Study: Patterned Coding More Likely at Work in Transmitting Taste Signals

Article

A Florida study suggests that taste qualities such as sweet, bitter, and salty are not encoded by separate neurons, known as labelled lines, but rather, are encoded "by activity in patterns of peripheral sensory neurons."

A Florida study suggests that taste qualities such as sweet, bitter, and salty are not encoded by separate neurons, known as labelled lines, but rather, are encoded “by activity in patterns of peripheral sensory neurons.” The mouse study was conducted by An Wu, of the graduate program in neurosciences at the Miller School of Medicine, University of Miami, and colleagues, and the results were published in Nature Communications on September 16, 2015.

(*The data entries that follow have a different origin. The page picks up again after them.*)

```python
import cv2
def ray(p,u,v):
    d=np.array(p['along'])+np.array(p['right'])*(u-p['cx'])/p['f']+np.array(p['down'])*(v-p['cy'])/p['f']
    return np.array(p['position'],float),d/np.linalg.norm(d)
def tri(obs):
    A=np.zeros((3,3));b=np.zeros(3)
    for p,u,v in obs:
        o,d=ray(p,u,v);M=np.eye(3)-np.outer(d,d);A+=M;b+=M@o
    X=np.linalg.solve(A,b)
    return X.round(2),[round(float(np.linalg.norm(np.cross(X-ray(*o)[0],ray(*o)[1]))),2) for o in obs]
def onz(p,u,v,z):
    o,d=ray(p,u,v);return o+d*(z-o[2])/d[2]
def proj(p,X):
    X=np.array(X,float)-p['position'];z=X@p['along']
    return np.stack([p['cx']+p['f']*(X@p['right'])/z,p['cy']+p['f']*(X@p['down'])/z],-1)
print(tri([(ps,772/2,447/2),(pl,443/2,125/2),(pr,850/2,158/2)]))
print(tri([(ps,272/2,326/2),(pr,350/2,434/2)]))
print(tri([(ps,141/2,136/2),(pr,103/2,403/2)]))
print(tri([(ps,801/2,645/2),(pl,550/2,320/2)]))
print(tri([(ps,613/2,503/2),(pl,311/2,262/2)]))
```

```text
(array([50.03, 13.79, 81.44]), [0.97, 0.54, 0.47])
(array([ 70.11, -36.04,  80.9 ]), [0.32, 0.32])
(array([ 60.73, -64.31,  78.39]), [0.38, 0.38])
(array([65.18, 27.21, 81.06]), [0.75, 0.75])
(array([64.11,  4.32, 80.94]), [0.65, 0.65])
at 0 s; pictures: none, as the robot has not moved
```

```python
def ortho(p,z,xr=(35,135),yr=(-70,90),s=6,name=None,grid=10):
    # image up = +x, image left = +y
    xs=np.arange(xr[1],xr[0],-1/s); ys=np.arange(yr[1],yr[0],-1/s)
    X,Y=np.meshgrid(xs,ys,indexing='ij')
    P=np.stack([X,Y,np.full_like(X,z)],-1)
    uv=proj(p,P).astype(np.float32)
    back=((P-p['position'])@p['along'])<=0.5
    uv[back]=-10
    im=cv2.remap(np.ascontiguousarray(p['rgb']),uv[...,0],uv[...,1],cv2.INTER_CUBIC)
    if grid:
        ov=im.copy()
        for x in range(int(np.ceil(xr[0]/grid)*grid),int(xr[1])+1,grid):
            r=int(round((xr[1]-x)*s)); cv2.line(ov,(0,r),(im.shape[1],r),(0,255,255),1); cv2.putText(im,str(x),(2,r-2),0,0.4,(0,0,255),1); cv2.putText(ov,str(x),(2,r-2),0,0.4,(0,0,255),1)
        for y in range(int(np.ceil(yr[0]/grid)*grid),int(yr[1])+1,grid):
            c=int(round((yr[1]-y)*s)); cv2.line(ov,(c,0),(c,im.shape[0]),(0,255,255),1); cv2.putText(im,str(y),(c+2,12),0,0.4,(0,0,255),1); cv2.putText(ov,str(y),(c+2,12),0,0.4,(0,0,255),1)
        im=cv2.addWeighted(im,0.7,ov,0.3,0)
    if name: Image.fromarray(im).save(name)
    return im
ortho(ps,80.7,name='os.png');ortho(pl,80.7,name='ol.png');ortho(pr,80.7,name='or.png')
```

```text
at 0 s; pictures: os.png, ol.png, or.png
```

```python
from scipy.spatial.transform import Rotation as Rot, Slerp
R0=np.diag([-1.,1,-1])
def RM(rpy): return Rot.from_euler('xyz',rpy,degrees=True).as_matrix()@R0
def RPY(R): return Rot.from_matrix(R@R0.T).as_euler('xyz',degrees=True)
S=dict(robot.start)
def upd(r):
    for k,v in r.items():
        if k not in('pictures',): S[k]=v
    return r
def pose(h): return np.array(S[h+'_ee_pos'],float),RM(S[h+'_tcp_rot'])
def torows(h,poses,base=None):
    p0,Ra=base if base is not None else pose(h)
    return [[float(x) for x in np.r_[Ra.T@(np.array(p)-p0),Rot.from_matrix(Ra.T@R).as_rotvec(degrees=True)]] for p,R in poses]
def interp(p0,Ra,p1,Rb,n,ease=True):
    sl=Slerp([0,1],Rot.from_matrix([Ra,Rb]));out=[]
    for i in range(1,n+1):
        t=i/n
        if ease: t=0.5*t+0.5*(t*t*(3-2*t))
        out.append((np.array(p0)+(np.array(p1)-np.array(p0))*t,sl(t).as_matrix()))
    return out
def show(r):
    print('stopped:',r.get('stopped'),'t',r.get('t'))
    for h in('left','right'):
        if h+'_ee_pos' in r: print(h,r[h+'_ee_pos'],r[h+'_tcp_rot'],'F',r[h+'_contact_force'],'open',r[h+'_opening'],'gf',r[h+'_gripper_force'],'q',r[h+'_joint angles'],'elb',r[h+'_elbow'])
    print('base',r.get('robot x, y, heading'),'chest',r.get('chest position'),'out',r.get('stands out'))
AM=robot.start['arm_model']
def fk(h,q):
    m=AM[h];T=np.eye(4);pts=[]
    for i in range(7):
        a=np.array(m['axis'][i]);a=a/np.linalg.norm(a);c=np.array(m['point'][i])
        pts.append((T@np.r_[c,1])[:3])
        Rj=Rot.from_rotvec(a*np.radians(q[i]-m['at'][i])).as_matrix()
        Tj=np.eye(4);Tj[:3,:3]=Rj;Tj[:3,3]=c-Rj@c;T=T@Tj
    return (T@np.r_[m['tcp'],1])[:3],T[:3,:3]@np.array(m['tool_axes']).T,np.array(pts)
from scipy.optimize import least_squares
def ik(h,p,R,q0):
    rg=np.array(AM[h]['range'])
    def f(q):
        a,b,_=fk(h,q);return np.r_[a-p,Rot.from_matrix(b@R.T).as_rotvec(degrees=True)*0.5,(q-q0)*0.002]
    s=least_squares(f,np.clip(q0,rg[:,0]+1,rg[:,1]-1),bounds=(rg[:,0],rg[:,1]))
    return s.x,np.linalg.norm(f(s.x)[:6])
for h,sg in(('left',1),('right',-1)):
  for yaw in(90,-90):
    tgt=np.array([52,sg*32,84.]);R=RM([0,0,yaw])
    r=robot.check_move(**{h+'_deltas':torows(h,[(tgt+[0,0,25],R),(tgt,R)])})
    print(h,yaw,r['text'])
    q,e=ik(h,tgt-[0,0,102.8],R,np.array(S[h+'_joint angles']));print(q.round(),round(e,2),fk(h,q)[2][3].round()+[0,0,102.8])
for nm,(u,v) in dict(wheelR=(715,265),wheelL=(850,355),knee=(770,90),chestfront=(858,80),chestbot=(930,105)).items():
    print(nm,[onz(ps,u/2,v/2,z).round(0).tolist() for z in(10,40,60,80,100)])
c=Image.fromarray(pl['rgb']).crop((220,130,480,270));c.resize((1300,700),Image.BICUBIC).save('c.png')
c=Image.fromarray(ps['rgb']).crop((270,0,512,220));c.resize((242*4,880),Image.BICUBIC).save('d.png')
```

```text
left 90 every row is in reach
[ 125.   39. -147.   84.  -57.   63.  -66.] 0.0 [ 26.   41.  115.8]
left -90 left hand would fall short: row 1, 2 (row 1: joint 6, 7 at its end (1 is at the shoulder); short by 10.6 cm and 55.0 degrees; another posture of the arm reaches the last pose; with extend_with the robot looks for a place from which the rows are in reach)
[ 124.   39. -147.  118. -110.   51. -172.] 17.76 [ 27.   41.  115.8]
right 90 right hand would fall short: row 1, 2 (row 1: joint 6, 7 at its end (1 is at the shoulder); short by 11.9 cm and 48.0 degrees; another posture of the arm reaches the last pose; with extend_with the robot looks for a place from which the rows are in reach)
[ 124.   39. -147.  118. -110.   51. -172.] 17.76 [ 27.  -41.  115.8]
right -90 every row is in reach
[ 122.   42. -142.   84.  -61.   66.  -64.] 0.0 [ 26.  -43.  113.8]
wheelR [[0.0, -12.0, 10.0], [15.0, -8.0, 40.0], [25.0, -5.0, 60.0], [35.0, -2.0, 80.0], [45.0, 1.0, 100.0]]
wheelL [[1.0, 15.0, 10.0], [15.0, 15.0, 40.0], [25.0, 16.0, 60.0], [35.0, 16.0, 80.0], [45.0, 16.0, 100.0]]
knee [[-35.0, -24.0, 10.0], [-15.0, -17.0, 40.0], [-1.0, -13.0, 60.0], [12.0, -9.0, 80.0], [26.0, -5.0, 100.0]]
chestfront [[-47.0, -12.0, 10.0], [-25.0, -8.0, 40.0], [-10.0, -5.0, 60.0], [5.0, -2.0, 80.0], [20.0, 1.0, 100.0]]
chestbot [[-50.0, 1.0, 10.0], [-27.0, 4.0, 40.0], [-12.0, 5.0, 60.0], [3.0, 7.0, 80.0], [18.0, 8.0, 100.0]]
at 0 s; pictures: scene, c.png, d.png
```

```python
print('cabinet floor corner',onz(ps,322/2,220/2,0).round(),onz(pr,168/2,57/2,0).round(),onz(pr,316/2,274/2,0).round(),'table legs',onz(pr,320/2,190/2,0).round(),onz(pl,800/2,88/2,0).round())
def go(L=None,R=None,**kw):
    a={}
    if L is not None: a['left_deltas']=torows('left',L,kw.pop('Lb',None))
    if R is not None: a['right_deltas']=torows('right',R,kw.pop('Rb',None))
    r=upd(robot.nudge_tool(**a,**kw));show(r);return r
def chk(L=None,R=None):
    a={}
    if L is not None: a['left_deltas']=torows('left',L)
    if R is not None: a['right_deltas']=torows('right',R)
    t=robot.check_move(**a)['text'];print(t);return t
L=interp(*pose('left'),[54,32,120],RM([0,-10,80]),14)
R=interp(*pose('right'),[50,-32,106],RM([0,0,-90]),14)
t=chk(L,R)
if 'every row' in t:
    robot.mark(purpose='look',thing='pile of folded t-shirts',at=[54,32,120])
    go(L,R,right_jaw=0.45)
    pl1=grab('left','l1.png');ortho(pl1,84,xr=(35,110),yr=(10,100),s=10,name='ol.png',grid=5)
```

Taste buds detect flavors, and information from the taste buds is transmitted to the brain through sensory afferent neurons. Some scientists believe that taste qualities are encoded by separate neurons, which are sometimes called labelled lines. This study, and some other previous research, suggests that labelled lines do not exist.

In order to investigate how taste is encoded and transmitted, the researchers imaged the geniculate ganglion, which transmits information from the taste buds to the brain, in mice. They first tested the reliability of their process for measuring taste-evoked signals, then tested different taste compounds and recorded responses to each of the five basic tastes (sweet, salty, bitter, sour, and umami).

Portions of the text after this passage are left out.